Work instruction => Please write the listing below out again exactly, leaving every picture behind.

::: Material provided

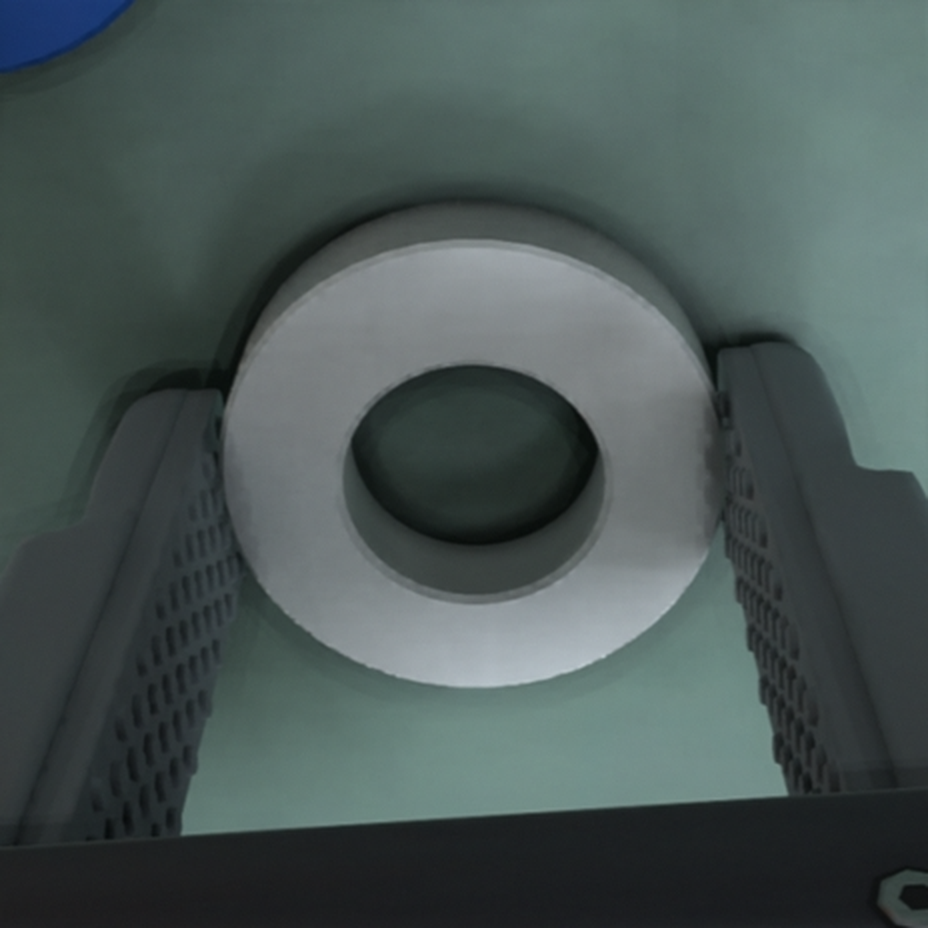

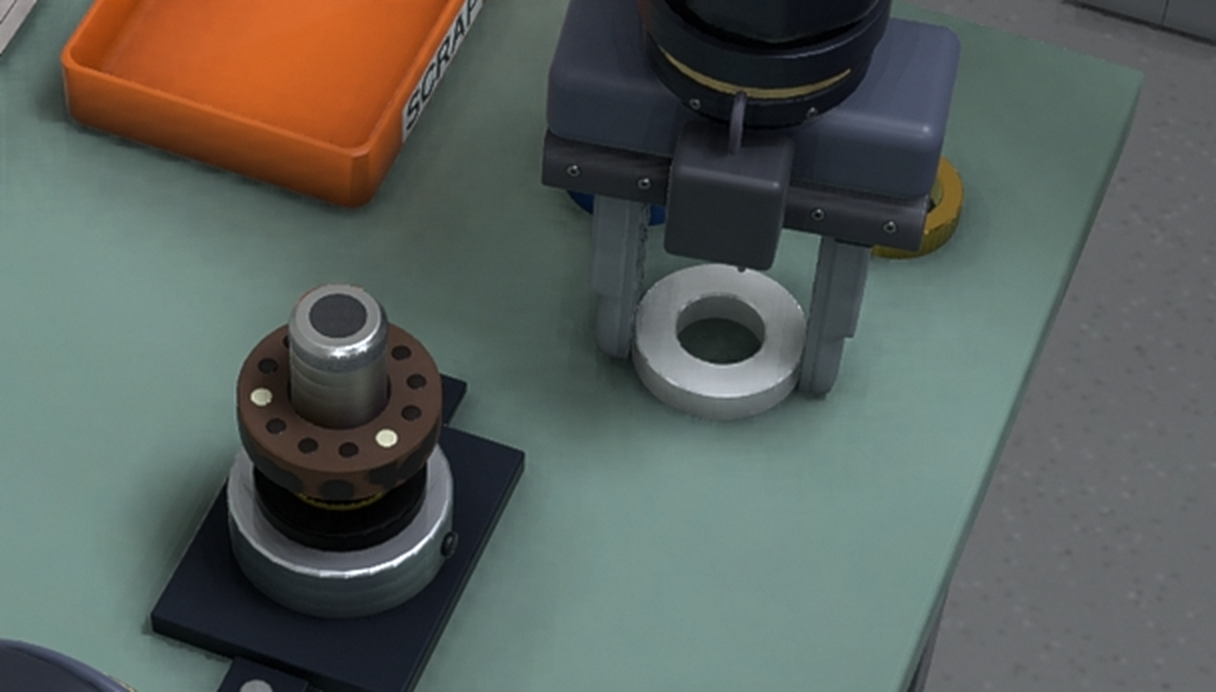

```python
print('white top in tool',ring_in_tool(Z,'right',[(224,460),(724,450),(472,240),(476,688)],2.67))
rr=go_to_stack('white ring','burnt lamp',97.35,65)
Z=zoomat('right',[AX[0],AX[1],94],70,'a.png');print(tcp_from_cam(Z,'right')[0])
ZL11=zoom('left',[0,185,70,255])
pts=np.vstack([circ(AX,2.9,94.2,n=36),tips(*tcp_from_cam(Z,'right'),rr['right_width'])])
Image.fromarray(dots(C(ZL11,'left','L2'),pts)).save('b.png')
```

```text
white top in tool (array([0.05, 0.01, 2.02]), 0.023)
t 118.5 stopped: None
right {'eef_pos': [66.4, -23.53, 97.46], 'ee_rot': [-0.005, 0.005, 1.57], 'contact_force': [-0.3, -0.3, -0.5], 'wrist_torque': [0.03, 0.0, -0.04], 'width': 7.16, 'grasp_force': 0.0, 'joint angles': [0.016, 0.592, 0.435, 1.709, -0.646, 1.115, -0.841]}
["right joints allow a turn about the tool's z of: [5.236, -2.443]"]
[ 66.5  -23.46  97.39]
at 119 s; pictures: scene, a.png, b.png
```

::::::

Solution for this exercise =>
```python
print('white top in tool',ring_in_tool(Z,'right',[(224,460),(724,450),(472,240),(476,688)],2.67))
rr=go_to_stack('white ring','burnt lamp',97.35,65)
Z=zoomat('right',[AX[0],AX[1],94],70,'a.png');print(tcp_from_cam(Z,'right')[0])
ZL11=zoom('left',[0,185,70,255])
pts=np.vstack([circ(AX,2.9,94.2,n=36),tips(*tcp_from_cam(Z,'right'),rr['right_width'])])
Image.fromarray(dots(C(ZL11,'left','L2'),pts)).save('b.png')
```

```text
white top in tool (array([0.05, 0.01, 2.02]), 0.023)
t 118.5 stopped: None
right {'eef_pos': [66.4, -23.53, 97.46], 'ee_rot': [-0.005, 0.005, 1.57], 'contact_force': [-0.3, -0.3, -0.5], 'wrist_torque': [0.03, 0.0, -0.04], 'width': 7.16, 'grasp_force': 0.0, 'joint angles': [0.016, 0.592, 0.435, 1.709, -0.646, 1.115, -0.841]}
["right joints allow a turn about the tool's z of: [5.236, -2.443]"]
[ 66.5  -23.46  97.39]
at 119 s; pictures: scene, a.png, b.png
```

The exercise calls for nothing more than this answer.